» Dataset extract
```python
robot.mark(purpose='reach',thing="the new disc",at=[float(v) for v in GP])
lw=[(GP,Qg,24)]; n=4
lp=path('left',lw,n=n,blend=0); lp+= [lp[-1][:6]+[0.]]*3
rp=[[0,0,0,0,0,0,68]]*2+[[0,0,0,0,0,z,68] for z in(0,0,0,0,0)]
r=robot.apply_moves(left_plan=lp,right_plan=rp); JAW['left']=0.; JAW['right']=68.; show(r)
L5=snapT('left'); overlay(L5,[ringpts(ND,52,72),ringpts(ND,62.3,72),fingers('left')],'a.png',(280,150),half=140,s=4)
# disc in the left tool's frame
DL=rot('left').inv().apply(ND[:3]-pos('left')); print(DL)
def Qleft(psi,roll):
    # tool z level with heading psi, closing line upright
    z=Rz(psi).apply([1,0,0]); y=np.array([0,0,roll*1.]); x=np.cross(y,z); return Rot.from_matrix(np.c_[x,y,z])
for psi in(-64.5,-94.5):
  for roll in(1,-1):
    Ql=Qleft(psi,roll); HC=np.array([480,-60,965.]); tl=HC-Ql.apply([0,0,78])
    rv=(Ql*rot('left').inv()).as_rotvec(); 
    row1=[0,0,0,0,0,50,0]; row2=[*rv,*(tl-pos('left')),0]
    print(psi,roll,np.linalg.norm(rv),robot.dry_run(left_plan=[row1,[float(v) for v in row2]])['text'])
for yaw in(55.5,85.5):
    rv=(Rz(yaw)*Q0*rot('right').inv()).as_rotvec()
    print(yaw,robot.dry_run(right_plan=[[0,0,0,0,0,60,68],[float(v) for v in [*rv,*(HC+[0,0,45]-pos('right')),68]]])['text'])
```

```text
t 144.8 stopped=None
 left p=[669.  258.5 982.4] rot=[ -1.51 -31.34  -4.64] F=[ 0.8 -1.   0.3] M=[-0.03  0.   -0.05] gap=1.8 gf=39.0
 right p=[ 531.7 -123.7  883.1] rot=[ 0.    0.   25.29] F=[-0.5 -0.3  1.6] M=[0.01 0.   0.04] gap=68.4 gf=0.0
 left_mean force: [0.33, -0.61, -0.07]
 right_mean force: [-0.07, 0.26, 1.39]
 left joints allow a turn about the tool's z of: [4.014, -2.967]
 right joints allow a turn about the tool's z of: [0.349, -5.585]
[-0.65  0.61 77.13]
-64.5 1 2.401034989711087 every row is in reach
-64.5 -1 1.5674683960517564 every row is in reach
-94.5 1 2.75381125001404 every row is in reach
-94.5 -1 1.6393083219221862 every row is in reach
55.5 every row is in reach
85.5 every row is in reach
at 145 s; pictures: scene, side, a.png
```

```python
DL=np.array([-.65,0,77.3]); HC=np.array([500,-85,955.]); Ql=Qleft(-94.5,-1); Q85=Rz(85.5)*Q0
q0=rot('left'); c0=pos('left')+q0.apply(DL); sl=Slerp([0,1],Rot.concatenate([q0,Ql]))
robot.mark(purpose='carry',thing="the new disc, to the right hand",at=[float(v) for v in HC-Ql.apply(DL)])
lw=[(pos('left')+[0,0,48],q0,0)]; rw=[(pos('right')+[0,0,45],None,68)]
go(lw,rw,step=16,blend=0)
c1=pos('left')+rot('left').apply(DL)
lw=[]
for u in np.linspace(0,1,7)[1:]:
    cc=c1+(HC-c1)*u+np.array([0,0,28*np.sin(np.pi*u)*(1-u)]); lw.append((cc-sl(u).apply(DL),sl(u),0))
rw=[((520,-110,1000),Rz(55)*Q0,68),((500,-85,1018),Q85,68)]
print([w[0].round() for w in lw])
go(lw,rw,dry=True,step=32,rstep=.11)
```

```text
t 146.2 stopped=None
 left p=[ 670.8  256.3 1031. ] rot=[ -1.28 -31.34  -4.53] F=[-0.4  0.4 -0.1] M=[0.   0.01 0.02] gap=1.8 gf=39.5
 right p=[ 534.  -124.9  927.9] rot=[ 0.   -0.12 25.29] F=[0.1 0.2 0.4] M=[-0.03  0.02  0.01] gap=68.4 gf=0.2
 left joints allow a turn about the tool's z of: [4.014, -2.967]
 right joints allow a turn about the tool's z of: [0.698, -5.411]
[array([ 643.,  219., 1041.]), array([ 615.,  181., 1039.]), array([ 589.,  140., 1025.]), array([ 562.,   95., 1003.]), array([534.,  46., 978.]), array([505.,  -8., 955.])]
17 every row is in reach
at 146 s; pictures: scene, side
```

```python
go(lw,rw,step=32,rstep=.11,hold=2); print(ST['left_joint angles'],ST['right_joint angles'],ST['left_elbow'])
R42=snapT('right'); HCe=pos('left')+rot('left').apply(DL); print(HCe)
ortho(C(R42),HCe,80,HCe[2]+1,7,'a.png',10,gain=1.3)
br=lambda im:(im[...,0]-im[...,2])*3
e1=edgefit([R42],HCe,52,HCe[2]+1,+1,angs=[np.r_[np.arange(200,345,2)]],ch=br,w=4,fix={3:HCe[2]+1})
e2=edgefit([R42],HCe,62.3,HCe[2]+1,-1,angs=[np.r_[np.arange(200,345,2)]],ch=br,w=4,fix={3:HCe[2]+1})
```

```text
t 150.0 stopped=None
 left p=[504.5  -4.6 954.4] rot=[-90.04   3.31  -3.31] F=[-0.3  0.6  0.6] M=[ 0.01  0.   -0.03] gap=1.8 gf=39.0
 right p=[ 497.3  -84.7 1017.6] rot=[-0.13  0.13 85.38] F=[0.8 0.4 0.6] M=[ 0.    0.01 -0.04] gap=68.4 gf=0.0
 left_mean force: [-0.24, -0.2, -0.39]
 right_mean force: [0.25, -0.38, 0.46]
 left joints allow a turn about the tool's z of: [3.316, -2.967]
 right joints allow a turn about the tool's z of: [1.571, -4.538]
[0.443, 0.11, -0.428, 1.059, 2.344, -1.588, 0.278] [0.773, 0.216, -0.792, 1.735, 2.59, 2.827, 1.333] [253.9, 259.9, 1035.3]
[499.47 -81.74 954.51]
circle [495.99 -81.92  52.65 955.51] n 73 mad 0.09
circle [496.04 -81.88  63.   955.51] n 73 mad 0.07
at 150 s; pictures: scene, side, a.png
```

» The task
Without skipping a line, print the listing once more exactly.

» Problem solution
```python
robot.mark(purpose='reach',thing="the new disc",at=[float(v) for v in GP])
lw=[(GP,Qg,24)]; n=4
lp=path('left',lw,n=n,blend=0); lp+= [lp[-1][:6]+[0.]]*3
rp=[[0,0,0,0,0,0,68]]*2+[[0,0,0,0,0,z,68] for z in(0,0,0,0,0)]
r=robot.apply_moves(left_plan=lp,right_plan=rp); JAW['left']=0.; JAW['right']=68.; show(r)
L5=snapT('left'); overlay(L5,[ringpts(ND,52,72),ringpts(ND,62.3,72),fingers('left')],'a.png',(280,150),half=140,s=4)
# disc in the left tool's frame
DL=rot('left').inv().apply(ND[:3]-pos('left')); print(DL)
def Qleft(psi,roll):
    # tool z level with heading psi, closing line upright
    z=Rz(psi).apply([1,0,0]); y=np.array([0,0,roll*1.]); x=np.cross(y,z); return Rot.from_matrix(np.c_[x,y,z])
for psi in(-64.5,-94.5):
  for roll in(1,-1):
    Ql=Qleft(psi,roll); HC=np.array([480,-60,965.]); tl=HC-Ql.apply([0,0,78])
    rv=(Ql*rot('left').inv()).as_rotvec(); 
    row1=[0,0,0,0,0,50,0]; row2=[*rv,*(tl-pos('left')),0]
    print(psi,roll,np.linalg.norm(rv),robot.dry_run(left_plan=[row1,[float(v) for v in row2]])['text'])
for yaw in(55.5,85.5):
    rv=(Rz(yaw)*Q0*rot('right').inv()).as_rotvec()
    print(yaw,robot.dry_run(right_plan=[[0,0,0,0,0,60,68],[float(v) for v in [*rv,*(HC+[0,0,45]-pos('right')),68]]])['text'])
```

```text
t 144.8 stopped=None
 left p=[669.  258.5 982.4] rot=[ -1.51 -31.34  -4.64] F=[ 0.8 -1.   0.3] M=[-0.03  0.   -0.05] gap=1.8 gf=39.0
 right p=[ 531.7 -123.7  883.1] rot=[ 0.    0.   25.29] F=[-0.5 -0.3  1.6] M=[0.01 0.   0.04] gap=68.4 gf=0.0
 left_mean force: [0.33, -0.61, -0.07]
 right_mean force: [-0.07, 0.26, 1.39]
 left joints allow a turn about the tool's z of: [4.014, -2.967]
 right joints allow a turn about the tool's z of: [0.349, -5.585]
[-0.65  0.61 77.13]
-64.5 1 2.401034989711087 every row is in reach
-64.5 -1 1.5674683960517564 every row is in reach
-94.5 1 2.75381125001404 every row is in reach
-94.5 -1 1.6393083219221862 every row is in reach
55.5 every row is in reach
85.5 every row is in reach
at 145 s; pictures: scene, side, a.png
```

```python
DL=np.array([-.65,0,77.3]); HC=np.array([500,-85,955.]); Ql=Qleft(-94.5,-1); Q85=Rz(85.5)*Q0
q0=rot('left'); c0=pos('left')+q0.apply(DL); sl=Slerp([0,1],Rot.concatenate([q0,Ql]))
robot.mark(purpose='carry',thing="the new disc, to the right hand",at=[float(v) for v in HC-Ql.apply(DL)])
lw=[(pos('left')+[0,0,48],q0,0)]; rw=[(pos('right')+[0,0,45],None,68)]
go(lw,rw,step=16,blend=0)
c1=pos('left')+rot('left').apply(DL)
lw=[]
for u in np.linspace(0,1,7)[1:]:
    cc=c1+(HC-c1)*u+np.array([0,0,28*np.sin(np.pi*u)*(1-u)]); lw.append((cc-sl(u).apply(DL),sl(u),0))
rw=[((520,-110,1000),Rz(55)*Q0,68),((500,-85,1018),Q85,68)]
print([w[0].round() for w in lw])
go(lw,rw,dry=True,step=32,rstep=.11)
```

```text
t 146.2 stopped=None
 left p=[ 670.8  256.3 1031. ] rot=[ -1.28 -31.34  -4.53] F=[-0.4  0.4 -0.1] M=[0.   0.01 0.02] gap=1.8 gf=39.5
 right p=[ 534.  -124.9  927.9] rot=[ 0.   -0.12 25.29] F=[0.1 0.2 0.4] M=[-0.03  0.02  0.01] gap=68.4 gf=0.2
 left joints allow a turn about the tool's z of: [4.014, -2.967]
 right joints allow a turn about the tool's z of: [0.698, -5.411]
[array([ 643.,  219., 1041.]), array([ 615.,  181., 1039.]), array([ 589.,  140., 1025.]), array([ 562.,   95., 1003.]), array([534.,  46., 978.]), array([505.,  -8., 955.])]
17 every row is in reach
at 146 s; pictures: scene, side
```

```python
go(lw,rw,step=32,rstep=.11,hold=2); print(ST['left_joint angles'],ST['right_joint angles'],ST['left_elbow'])
R42=snapT('right'); HCe=pos('left')+rot('left').apply(DL); print(HCe)
ortho(C(R42),HCe,80,HCe[2]+1,7,'a.png',10,gain=1.3)
br=lambda im:(im[...,0]-im[...,2])*3
e1=edgefit([R42],HCe,52,HCe[2]+1,+1,angs=[np.r_[np.arange(200,345,2)]],ch=br,w=4,fix={3:HCe[2]+1})
e2=edgefit([R42],HCe,62.3,HCe[2]+1,-1,angs=[np.r_[np.arange(200,345,2)]],ch=br,w=4,fix={3:HCe[2]+1})
```

```text
t 150.0 stopped=None
 left p=[504.5  -4.6 954.4] rot=[-90.04   3.31  -3.31] F=[-0.3  0.6  0.6] M=[ 0.01  0.   -0.03] gap=1.8 gf=39.0
 right p=[ 497.3  -84.7 1017.6] rot=[-0.13  0.13 85.38] F=[0.8 0.4 0.6] M=[ 0.    0.01 -0.04] gap=68.4 gf=0.0
 left_mean force: [-0.24, -0.2, -0.39]
 right_mean force: [0.25, -0.38, 0.46]
 left joints allow a turn about the tool's z of: [3.316, -2.967]
 right joints allow a turn about the tool's z of: [1.571, -4.538]
[0.443, 0.11, -0.428, 1.059, 2.344, -1.588, 0.278] [0.773, 0.216, -0.792, 1.735, 2.59, 2.827, 1.333] [253.9, 259.9, 1035.3]
[499.47 -81.74 954.51]
circle [495.99 -81.92  52.65 955.51] n 73 mad 0.09
circle [496.04 -81.88  63.   955.51] n 73 mad 0.07
at 150 s; pictures: scene, side, a.png
```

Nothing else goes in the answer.